Britain has become a nation where women can effectively be sacked on the spot for being pregnant, workers must carry around their uniforms at all times in case they are called upon to do a shift at a moment’s notice and people’s basic dignity is being undermined by employers, MPs heard on Tuesday.
Hannah Reed, senior employment rights officer at the TUC spoke of instances where women on agency contracts have informed their employer they are pregnant and been told to leave or simply not called again to be offered any further work.
“That is clearly sex discrimination; clearly a breach of the law,” but many people on agency contracts are not aware of their rights, she told the Business Energy and Industrial Strategy Committee.
This has lead to a “large-scale, structural change in working arrangements that is systematically undermining the power that employees have in relation to employers,” said Steven Devlin, senior economist at the New Economics Foundation.
“While there is no crisis in quantity of jobs there is a clear crisis in terms of the quality of those jobs.” Mr Devlin said.
Mr Devlin said that there was a growing body of research that showed the key things affecting people’s well-being in relation to work are security, dignity and agency.
“This type of work doesn’t just threaten security but also those other planks of dignity in terms of the level of surveillance that they are often exposed to and the routinisation of some of the tasks which undermines the agency that they have,” Mr Devlin said.
In December, Amazon was accused of "dehumanising" its staff after an undercover investigation by the Mail on Sunday revealed staff's every move was filmed. Workers reportedly claimed they were left with blisters walking 14 miles in a typical shift and said they were penalised if they took toilet breaks that were too long and they did not pick items quickly enough. Amazon repudiates the allegations.
While flexibility could be a positive for some people, only 61 per cent of workers are now in secure and well-paid job, and the trend has been downward over the last four years, Mr Devlin said.
The trend towards insecure work is not only bad for those doing it, but for the country as a whole, MPs heard.
“It means loss to the exchequer in terms of lost revenues, for the individual in terms of heightened insecurity but also labour market as a whole," Ms Reed said.
“Some rogue employers, through the use of pretty shocking working practices, are able to unfairly undercut the competition”, she added.
Ms Reed also suggested that the rise in insecure work could be partly to blame for the UK’s lacklustre productivity growth.
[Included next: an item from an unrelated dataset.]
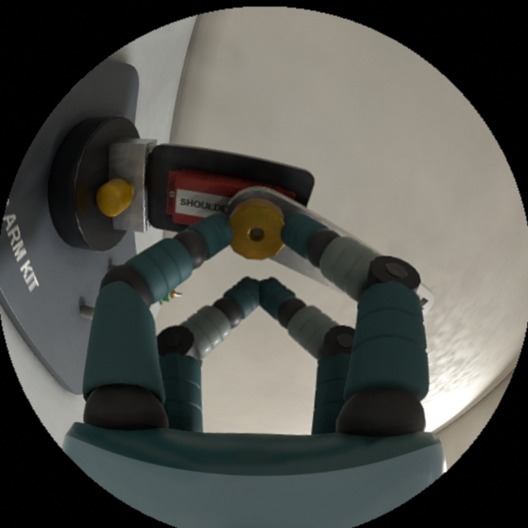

Companies which have more people in stable employment tend to give more staff training which results in more innovative businesses, she said.
In the UK, the share of the economic pie going to workers has been decreasing, in part driven by technological advances, Mr Devlin said.
This is a worrying trend as the UK’s economy is heavily reliant on consumer spending. “What’s good for workers is good for the UK economy, so it’s particularly important to put pounds in workers pockets.”
The panel urged Government to guarantee a basic level of rights for all workers, regardless of the type of contract they are on. Mr Devlin also said other business models such as co-operative ownership should be explored for technological platforms such as Uber that link customers with service providers.